Oleh Ricky Derisz/22 Mei 2018 11:19 EDT/Diperbarui: 25 Mei 2018 19:50 EDT

Assassin uber-articulate Ryan Reynolds, Deadpool kembali. Setelah terjebak dalam neraka pembangunan selama hampir satu dekade, tamasya solo pertama Wade Wilson adalah kejutan nilai R-rated, penyimpangan dari konvensi yang penuh dengan kekerasan grafis, monolog penghancur dinding, dan sindiran superhero yang tak henti-hentinya. Harapan kali ini terutama lebih tinggi; Wade Wilson bukan lagi entitas yang tidak dikenal bagi pembaca buku non-komik, berkat total box office di seluruh dunia $ 783,1 juta dan kampanye pemasaran viral, langsung di muka Anda yang tidak mungkin diabaikan.

Aman untuk dikatakan Deadpool 2, yang menandai Pirang AtomDirekturDavid LeitchDebut superhero, telah menghindari sekuelis yang nyaman, dengan momen - momen tertentu yang menonjol bahkan melebihi kenikmatan pertama yang cerdik dan tanpa bibir. Meskipun demikian, 'film keluarga' ini memiliki twist beberapa kekurangan. Jadi, kencangkan sabuk pengaman dan periksa ramalan cuaca, karena kami terjun payung melintasi angin kencang untuk menghadirkan lima hal terbaik - dan lima terburuk - di Deadpool 2. Spoiler di depan ...



Terbaik: Formasi X-Force yang sempurna

'Percaya atau tidak, Deadpool 2 adalah film keluarga, sulih suara 'Ryan Reynolds' memberi tahu kita bahwa Deadpool secara brutal membunuh gangster dengan peluru, gergaji, api, dan senjata apa pun yang bisa dia pakai sarung tangan. Meskipun satu juta mil dari Bambi atau Raja singaini adalah sebuah film keluarga, meskipun 'keluarga' ini adalah kelompok pahlawan super yang disfungsional (dan secara turunannya dinamai): X-Force.

kylo ren luke skywalker

Pertama kali muncul dalam bentuk buku komik pada tahun 1991-an Mutan Baru # 100, Kedatangan film fitur X-Force telah ditunggu-tunggu sejak Cable dikonfirmasi Kolam kematianAdegan pasca-kredit.

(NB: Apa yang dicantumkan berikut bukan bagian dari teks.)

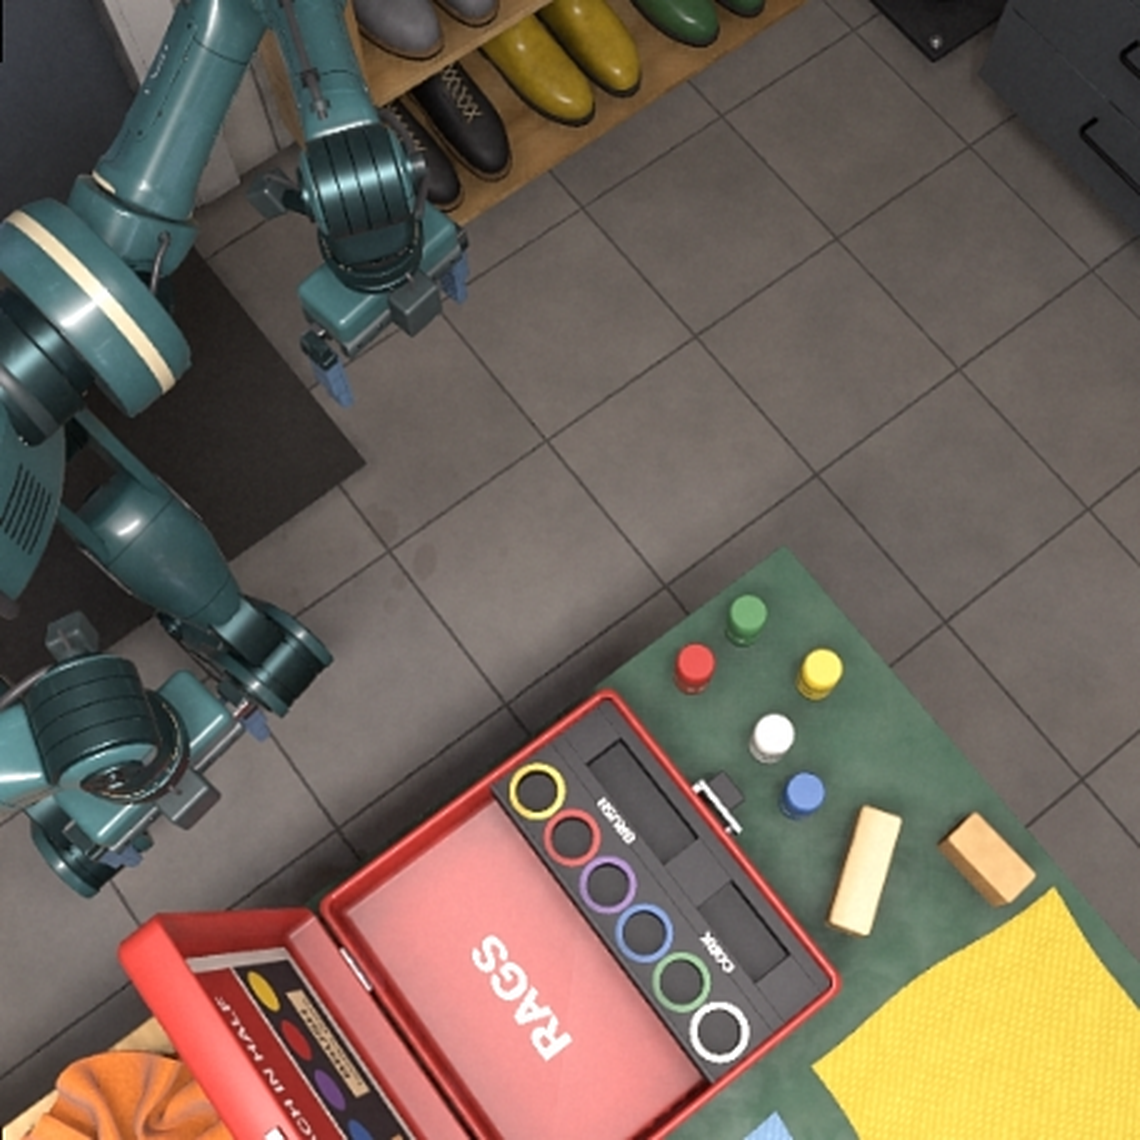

Untungnya, inklusi mereka tidak mengecewakan, dengan Cable (Josh Brolin), Domino (Zazie Beetz), dan Russell (Julian Dennison) pas dengan mudah, kualitas unik masing-masing individu menambah pesona ke dunia aneh, aneh Wade. Dengan tindakan terakhir, ketika pakaian Deadpool hangus menjadi anggukannya Penampilan X-Force abu-abu cocok, jelas Wade telah menemukan 'F-word' -nya.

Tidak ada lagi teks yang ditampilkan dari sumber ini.